La insolente respuesta de
la autoridad a cargo ante este hecho fue decir que él solo “cumplía órdenes”.
Cabe destacar, por cierto,
que no existe ninguna prohibición expresa acerca del estacionamiento de
vehículos dentro del Parque Lineal. No se conoce tampoco de ninguna ordenanza
que establezca una prohibición a este respecto ni de alguna otra que prescriba
siquiera una sanción análoga a la “ponchada” de una llanta. La orden que se cumplió
en este caso fue meramente verbal, esto es, pura y simplemente arbitraria.
Este hecho que describo no
constituye, sin embargo, un suceso aislado, Su puesta en práctica forma parte
de la continua imposición de una disciplina sobre los usos públicos que se
aplica en Guayaquil bajo el amparo del llamado proceso de “Regeneración Urbana”
que se manifiesta en una serie de prohibiciones (entre varias otras, de ingreso
a áreas públicas –el lugar X “se reserva el derecho de admisión”-, de besarse,
sentarse, circular o comportarse de una manera distinta a la ordenada, de
vestimenta para el caso de los taxistas –fallida esta última-, de acceso a los
desposeídos –vagos y mendigos- y de los vendedores informales a las áreas
regeneradas que se traduce en una “limpieza sociológica” del sector y en abusos
varios de las autoridades que en general se impone, la eliminación de las
bancas en la zona regenerad, la implantación de disfuncionales áreas verdes,
etc.) que conducen, en esencia, a una arquitectura urbana que propicia la
conversión del ciudadano en turista de su propia ciudad y a un uso del espacio
público sujeto a un vigilancia extrema que favorece la comisión de violaciones
a las libertades civiles de las personas en nombre de una idea sesgada (o como
en ejemplo que abre esta columna, arbitraria) del orden y la seguridad. (Una
aproximación muy lúcida a este fenómeno puede encontrarse en los artículos del
antropólogo Xavier Andrade en la sección Tubo de ensayos de la ciberpágina “Experimentos
Culturales”*.
La instauración de esta
política pública de continuas prohibiciones y de apropiación privada de los
espacios públicos no es materia de discusión en una ciudad en la que el
discurso de las autoridades se acepta casi sin crítica alguna por parte de sus
habitantes.
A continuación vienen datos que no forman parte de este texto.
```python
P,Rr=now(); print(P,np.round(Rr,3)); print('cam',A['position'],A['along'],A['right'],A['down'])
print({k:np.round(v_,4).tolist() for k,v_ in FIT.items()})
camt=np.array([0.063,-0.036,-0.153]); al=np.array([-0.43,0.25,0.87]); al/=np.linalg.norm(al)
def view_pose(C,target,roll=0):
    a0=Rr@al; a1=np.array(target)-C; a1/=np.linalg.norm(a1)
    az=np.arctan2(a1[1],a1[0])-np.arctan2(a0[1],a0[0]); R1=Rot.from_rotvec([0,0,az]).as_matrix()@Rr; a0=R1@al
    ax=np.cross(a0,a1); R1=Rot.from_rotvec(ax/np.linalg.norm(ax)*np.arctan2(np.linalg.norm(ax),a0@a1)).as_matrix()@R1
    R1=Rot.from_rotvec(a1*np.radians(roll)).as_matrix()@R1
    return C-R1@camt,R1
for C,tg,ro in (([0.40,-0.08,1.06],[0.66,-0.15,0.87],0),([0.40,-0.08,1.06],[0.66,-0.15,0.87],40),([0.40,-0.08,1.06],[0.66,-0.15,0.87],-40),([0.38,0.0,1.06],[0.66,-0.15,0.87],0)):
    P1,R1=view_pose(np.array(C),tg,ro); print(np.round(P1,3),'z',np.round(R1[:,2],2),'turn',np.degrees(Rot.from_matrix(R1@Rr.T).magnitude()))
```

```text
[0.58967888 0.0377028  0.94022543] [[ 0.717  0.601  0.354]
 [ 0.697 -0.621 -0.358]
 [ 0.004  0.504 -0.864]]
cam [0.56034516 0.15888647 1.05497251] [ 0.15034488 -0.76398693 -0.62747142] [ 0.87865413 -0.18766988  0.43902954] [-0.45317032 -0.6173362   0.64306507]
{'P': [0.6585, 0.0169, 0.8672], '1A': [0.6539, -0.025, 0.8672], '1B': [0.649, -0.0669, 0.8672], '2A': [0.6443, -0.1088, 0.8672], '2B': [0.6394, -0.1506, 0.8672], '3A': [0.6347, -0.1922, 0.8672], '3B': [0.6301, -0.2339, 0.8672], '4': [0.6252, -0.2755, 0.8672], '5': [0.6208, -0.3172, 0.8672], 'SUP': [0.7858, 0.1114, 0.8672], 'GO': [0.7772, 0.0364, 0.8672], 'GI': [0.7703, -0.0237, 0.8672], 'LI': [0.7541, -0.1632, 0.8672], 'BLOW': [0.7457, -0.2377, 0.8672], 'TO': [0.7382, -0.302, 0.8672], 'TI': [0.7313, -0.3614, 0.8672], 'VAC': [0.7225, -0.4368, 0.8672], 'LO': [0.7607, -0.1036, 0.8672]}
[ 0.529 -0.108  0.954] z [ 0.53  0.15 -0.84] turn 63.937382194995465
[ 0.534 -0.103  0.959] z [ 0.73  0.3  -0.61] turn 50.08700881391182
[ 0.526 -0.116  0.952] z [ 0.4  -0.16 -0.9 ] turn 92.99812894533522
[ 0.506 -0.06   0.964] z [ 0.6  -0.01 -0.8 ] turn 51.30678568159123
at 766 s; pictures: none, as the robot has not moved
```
Ese aparente consenso, lejos de proveer de una legitimación para
estas acciones, sirve para probarnos la autosatisfacción o apatía de las élites
y la clase media (beneficiarias directas de las mismas) y el silenciamiento de
los excluidos del proceso de “Regeneración Urbana” que, a despecho de aquello
que lógicamente implica su lema Más Ciudad, tiene como triste consecuencia la
generación de una mínima ciudadanía. Dos preguntas que bien merecen una discusión
surgen, precisamente, a partir de este lema: Más Ciudad, sí, pero, ¿para
quiénes?, y sobre todo, ciudadanos, ¿a qué precio?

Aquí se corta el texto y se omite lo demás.